As I listened to her, it struck me that a tea party with the nuns might be a very good idea. To introduce them to the sisters who had been more like mothers to me and who had the strength to love, in the name of God, everything that people brought to them. But there would be no such Welsh field trip; these girls just had me and the other facilitators, so right now it was down to me to be the older sister, able to hear and hold all the fear she wanted to name. By the time she had finished describing these punishments her colouring motion had become languid, as if her energy had drained away.
I asked her to imagine she had a child.
She nodded.
“And imagine that child began to rebel against you and act in a way that you’d taught her not to.”
More nodding.
“Then this child begins not just acting out but actually seems to turn against you and reject you. How would you feel about your child, do you think?”

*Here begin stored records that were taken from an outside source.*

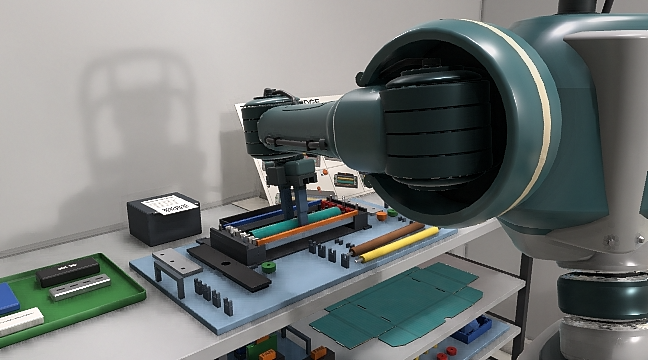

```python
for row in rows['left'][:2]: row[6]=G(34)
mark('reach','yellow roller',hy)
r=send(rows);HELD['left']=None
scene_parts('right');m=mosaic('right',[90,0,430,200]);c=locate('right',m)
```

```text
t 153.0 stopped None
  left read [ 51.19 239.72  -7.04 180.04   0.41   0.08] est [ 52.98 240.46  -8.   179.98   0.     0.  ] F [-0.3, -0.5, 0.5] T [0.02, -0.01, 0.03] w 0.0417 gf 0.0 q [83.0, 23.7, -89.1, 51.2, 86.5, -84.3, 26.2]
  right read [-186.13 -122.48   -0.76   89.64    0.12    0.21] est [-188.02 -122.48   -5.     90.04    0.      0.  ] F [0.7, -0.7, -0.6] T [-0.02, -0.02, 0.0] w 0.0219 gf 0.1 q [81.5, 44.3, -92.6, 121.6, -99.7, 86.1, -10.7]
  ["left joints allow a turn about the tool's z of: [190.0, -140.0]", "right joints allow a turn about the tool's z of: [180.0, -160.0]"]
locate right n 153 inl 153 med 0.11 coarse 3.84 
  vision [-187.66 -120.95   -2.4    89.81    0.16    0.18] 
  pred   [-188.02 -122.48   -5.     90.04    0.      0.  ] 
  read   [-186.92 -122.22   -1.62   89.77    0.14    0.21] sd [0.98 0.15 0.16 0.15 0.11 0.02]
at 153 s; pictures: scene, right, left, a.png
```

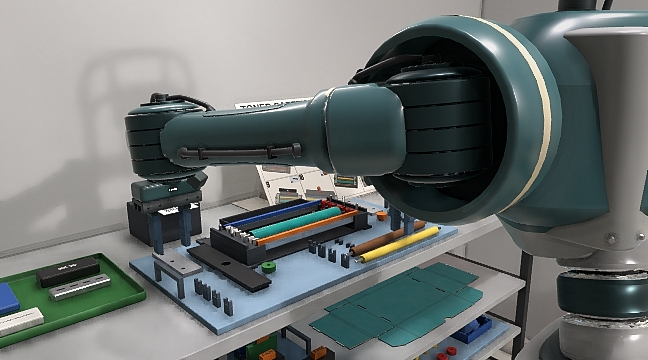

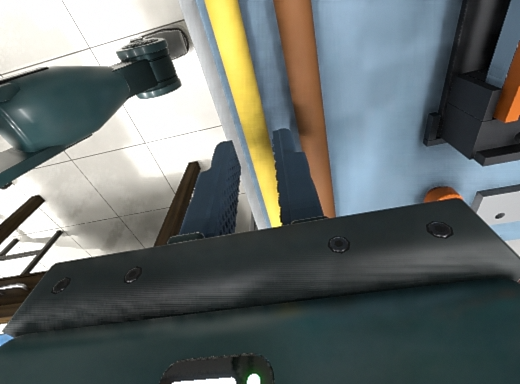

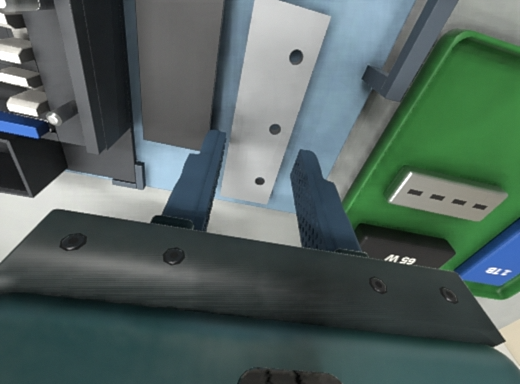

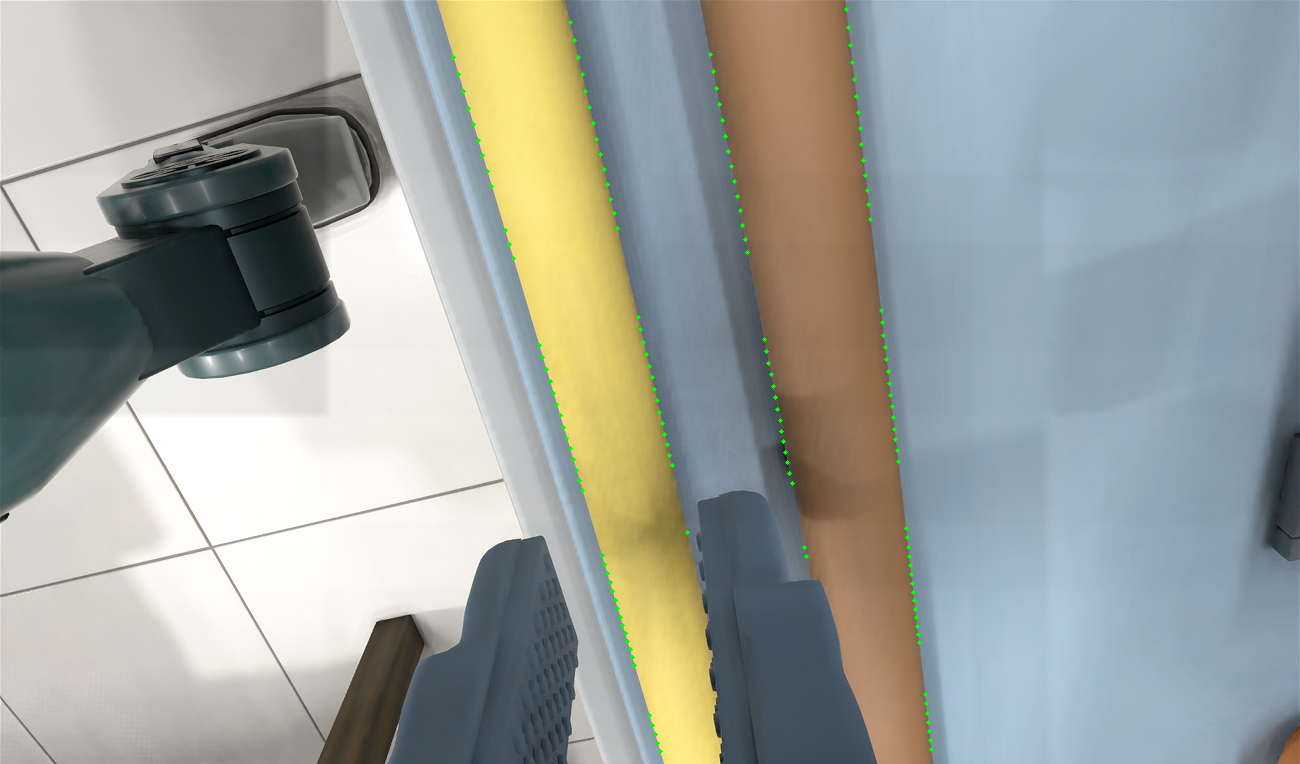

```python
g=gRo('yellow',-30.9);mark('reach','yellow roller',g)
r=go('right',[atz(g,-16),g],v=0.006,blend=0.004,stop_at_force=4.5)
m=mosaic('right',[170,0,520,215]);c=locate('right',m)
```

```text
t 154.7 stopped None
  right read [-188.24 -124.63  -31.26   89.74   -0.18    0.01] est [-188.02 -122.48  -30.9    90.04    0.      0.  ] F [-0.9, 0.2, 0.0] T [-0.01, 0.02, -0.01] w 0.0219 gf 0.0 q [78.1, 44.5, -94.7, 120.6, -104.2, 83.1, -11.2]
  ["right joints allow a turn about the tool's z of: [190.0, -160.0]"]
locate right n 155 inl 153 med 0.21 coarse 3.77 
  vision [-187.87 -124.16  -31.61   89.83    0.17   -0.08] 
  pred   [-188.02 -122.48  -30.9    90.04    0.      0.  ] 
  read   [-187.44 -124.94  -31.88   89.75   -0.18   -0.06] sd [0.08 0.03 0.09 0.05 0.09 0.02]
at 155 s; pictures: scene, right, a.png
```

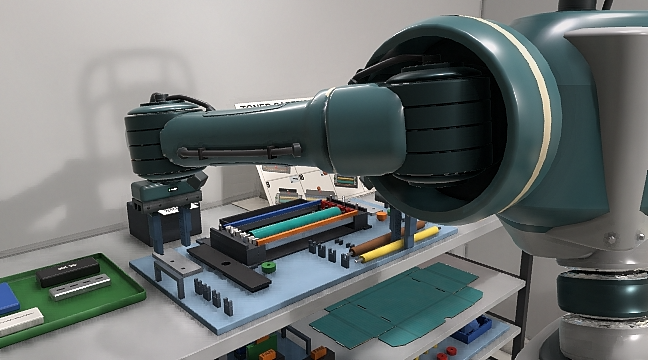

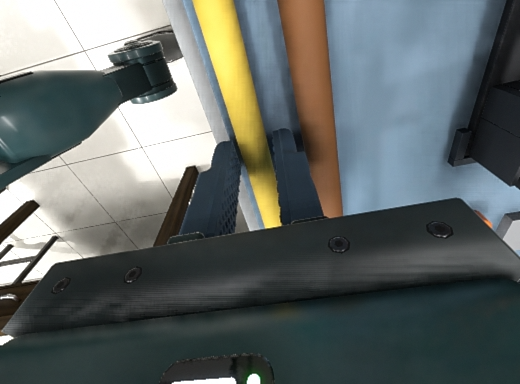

“I’d feel sad and I’d want to do all I could to bring her back to me.”
“Yes. I think you would do everything you could to bring your child back to a good relationship with you.”
She nodded. “I would.”
“I think that’s how Allah feels towards you. Unstoppable love.”
She smiled in recognition.
“And from everything you’ve told me you want to be in a good place with Allah …”
“Yes.”
“So it sounds like you and Allah are after the same thing then?”

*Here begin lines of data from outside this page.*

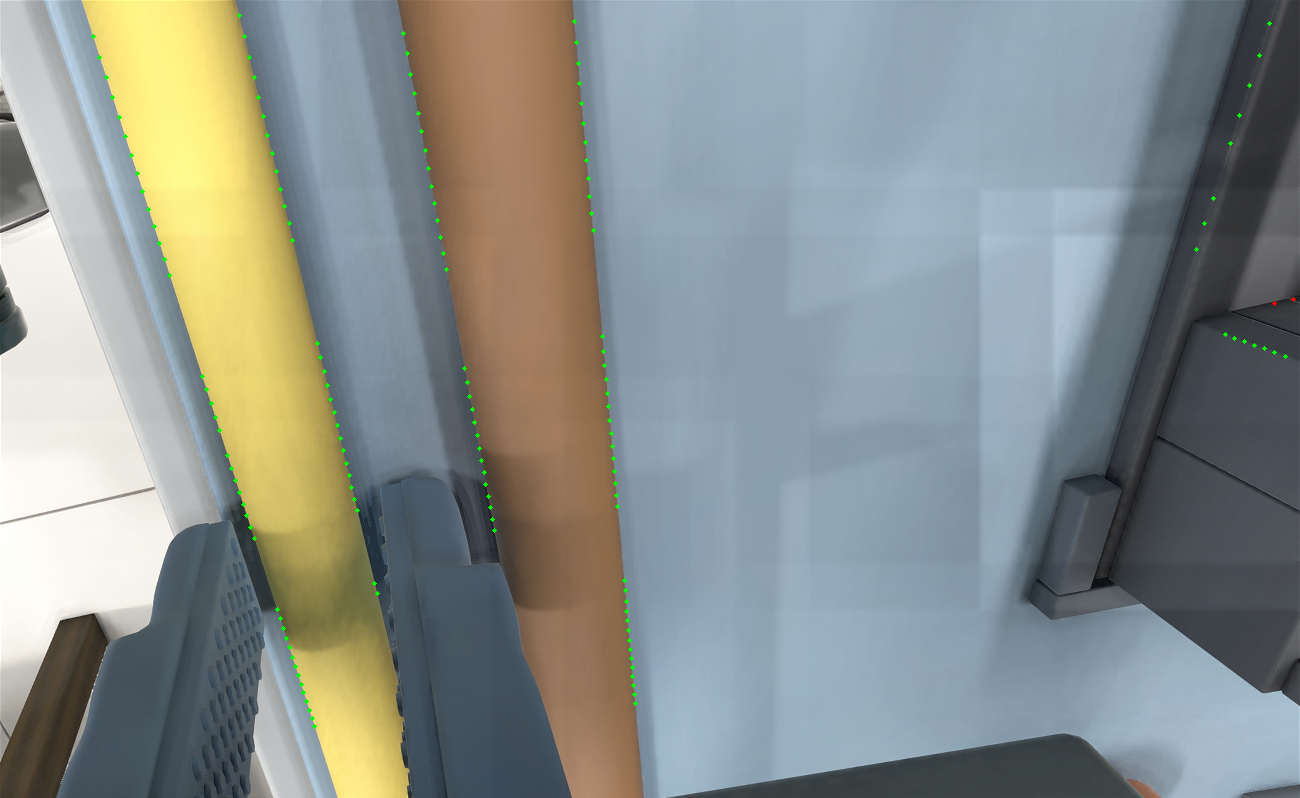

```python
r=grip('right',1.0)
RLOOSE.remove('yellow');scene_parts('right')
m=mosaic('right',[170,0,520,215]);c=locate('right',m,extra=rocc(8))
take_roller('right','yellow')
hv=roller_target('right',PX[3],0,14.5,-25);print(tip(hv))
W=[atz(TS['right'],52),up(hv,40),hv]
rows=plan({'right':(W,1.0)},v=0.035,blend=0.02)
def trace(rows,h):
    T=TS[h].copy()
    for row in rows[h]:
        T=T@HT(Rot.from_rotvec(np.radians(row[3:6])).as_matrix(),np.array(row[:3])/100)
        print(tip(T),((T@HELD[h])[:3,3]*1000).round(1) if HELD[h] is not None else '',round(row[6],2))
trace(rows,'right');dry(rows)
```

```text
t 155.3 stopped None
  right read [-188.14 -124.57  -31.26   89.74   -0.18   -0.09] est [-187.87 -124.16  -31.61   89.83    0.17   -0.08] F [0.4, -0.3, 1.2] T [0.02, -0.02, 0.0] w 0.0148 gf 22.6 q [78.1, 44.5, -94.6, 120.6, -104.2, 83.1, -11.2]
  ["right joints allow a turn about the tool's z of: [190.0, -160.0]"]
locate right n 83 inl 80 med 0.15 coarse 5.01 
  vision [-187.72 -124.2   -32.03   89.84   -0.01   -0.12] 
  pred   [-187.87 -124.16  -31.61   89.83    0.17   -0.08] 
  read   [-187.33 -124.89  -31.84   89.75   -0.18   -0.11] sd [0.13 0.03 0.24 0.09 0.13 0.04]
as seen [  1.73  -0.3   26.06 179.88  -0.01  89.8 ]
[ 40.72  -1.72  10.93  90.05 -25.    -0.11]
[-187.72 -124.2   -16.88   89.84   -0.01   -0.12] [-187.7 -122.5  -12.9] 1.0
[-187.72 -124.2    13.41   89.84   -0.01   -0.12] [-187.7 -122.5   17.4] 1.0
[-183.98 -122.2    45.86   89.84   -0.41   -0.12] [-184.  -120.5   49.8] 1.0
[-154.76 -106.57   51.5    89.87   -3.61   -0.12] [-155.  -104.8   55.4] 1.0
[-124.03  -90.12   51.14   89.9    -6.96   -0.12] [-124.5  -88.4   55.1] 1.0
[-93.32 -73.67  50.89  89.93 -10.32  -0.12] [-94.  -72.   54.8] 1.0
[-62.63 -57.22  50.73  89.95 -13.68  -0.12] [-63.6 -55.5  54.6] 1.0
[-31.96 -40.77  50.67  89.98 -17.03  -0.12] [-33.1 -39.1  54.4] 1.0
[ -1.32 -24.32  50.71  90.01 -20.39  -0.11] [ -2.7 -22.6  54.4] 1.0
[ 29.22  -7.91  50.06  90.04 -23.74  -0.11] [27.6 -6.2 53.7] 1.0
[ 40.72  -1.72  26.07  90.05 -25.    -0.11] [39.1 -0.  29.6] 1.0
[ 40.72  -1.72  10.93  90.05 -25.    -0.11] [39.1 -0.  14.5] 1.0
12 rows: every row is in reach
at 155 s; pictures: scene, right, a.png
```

She smiled at me, her enthusiasm returning in the vigorous nod of her head.
“You know, we’re both going to mess it up, no matter how much we want to do the right thing? Even though you’re wearing the right clothes you’ll get it wrong at times.”
She sighed and nodded.
“But if Allah is Allah then we can trust that we’ll be met by mercy and kindness and it’s not down to us to be perfect on our own.”
“That would be idolatry.”
“Yeah, it would, like we were saying we are OK on our own and we don’t need love and understanding and forgiveness.”
“Mmmm”, she agreed.
“So that pit of judgement with all the snakes in it that you mentioned: don’t think about that – it’ll just sow fear. Think about having a heart that stays open for Allah to pour His love into.”
The Jewish interfaith facilitator turned round from her table and nodded, smiling. “Amen.”
That afternoon as the girls presented their finished designs I read an inscription on a piece of fabric:
I thought only Muslim women were modest and I thought only modest women could be truly beautiful. Now I know that’s not true. I know that women can be faithful and devout and modest even without veils, even outside of Islam, and that is beautiful.